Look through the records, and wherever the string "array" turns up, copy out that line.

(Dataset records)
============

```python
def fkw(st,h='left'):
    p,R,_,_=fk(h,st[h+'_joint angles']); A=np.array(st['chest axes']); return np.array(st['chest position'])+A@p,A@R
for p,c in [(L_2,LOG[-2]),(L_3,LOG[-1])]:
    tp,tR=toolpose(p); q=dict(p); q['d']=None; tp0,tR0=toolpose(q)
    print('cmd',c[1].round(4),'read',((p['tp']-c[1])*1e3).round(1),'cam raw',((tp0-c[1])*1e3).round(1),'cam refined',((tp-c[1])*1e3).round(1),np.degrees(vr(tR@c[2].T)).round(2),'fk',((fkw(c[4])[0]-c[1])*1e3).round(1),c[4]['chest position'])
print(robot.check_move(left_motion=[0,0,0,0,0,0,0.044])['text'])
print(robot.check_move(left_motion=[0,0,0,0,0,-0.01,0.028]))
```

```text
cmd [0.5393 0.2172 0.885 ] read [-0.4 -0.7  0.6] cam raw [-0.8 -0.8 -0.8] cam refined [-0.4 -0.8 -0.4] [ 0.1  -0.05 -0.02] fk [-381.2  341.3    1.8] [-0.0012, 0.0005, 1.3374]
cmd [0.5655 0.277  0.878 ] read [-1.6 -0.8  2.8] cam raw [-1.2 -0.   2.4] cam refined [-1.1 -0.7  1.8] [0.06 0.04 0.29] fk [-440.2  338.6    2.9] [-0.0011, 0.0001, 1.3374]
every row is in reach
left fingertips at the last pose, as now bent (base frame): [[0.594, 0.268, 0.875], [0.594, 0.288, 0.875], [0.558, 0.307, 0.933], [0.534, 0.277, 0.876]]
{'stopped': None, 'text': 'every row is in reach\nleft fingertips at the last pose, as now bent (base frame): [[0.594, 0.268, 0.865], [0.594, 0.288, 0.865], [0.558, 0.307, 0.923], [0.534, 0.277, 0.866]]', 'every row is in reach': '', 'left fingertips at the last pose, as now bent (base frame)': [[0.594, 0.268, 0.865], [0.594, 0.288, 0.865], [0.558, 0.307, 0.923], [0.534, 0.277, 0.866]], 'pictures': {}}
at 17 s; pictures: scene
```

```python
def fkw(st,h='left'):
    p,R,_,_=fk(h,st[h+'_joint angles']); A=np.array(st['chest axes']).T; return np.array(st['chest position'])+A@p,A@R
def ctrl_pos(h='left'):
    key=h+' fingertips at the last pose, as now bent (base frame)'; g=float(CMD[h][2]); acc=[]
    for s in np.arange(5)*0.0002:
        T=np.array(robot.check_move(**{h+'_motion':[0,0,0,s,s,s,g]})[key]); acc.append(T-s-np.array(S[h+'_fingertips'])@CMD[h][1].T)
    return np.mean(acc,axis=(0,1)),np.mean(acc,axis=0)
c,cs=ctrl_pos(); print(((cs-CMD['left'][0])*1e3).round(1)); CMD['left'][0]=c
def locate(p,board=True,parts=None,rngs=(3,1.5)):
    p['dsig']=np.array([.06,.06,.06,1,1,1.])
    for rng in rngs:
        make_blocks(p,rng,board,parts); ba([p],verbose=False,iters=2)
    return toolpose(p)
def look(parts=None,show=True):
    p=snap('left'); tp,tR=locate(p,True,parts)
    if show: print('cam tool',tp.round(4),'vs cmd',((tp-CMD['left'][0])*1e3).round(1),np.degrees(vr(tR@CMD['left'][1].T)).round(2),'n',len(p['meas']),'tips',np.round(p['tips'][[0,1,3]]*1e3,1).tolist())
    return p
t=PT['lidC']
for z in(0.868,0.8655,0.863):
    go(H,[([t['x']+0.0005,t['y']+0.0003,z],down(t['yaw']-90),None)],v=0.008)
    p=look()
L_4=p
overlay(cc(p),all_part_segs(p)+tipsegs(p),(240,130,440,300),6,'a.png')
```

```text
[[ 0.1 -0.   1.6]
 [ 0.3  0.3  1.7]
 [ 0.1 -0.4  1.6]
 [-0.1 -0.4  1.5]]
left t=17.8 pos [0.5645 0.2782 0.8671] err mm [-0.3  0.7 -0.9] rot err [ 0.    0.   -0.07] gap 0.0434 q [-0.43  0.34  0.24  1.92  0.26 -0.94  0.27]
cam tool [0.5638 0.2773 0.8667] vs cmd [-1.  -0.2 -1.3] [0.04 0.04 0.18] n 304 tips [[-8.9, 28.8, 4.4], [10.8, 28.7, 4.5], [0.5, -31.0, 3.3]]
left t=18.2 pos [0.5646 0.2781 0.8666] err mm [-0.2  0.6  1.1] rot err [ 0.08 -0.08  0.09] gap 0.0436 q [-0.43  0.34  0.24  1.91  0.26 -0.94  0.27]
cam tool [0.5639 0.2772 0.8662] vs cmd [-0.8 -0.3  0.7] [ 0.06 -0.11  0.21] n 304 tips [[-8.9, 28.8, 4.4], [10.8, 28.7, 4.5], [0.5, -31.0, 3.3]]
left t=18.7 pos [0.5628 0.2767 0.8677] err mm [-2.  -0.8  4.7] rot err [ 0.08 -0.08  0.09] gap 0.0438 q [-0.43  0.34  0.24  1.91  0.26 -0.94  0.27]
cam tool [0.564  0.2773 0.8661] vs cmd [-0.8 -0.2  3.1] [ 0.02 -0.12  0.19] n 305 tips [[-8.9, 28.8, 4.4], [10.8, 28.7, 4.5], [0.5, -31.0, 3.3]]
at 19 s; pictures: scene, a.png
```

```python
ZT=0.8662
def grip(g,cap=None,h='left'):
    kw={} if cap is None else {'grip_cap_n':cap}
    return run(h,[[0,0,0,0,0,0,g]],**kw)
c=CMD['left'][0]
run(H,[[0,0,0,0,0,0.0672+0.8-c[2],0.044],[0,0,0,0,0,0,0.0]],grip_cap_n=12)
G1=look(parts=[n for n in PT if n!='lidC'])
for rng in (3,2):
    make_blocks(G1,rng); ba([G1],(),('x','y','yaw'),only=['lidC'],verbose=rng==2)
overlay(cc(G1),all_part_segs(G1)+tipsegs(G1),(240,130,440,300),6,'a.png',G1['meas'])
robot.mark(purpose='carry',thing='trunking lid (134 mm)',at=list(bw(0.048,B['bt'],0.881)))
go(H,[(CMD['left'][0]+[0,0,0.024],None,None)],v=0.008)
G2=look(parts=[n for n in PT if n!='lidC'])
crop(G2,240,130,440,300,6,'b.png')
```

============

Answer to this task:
    p,R,_,_=fk(h,st[h+'_joint angles']); A=np.array(st['chest axes']); return np.array(st['chest position'])+A@p,A@R
    p,R,_,_=fk(h,st[h+'_joint angles']); A=np.array(st['chest axes']).T; return np.array(st['chest position'])+A@p,A@R
        T=np.array(robot.check_move(**{h+'_motion':[0,0,0,s,s,s,g]})[key]); acc.append(T-s-np.array(S[h+'_fingertips'])@CMD[h][1].T)
    p['dsig']=np.array([.06,.06,.06,1,1,1.])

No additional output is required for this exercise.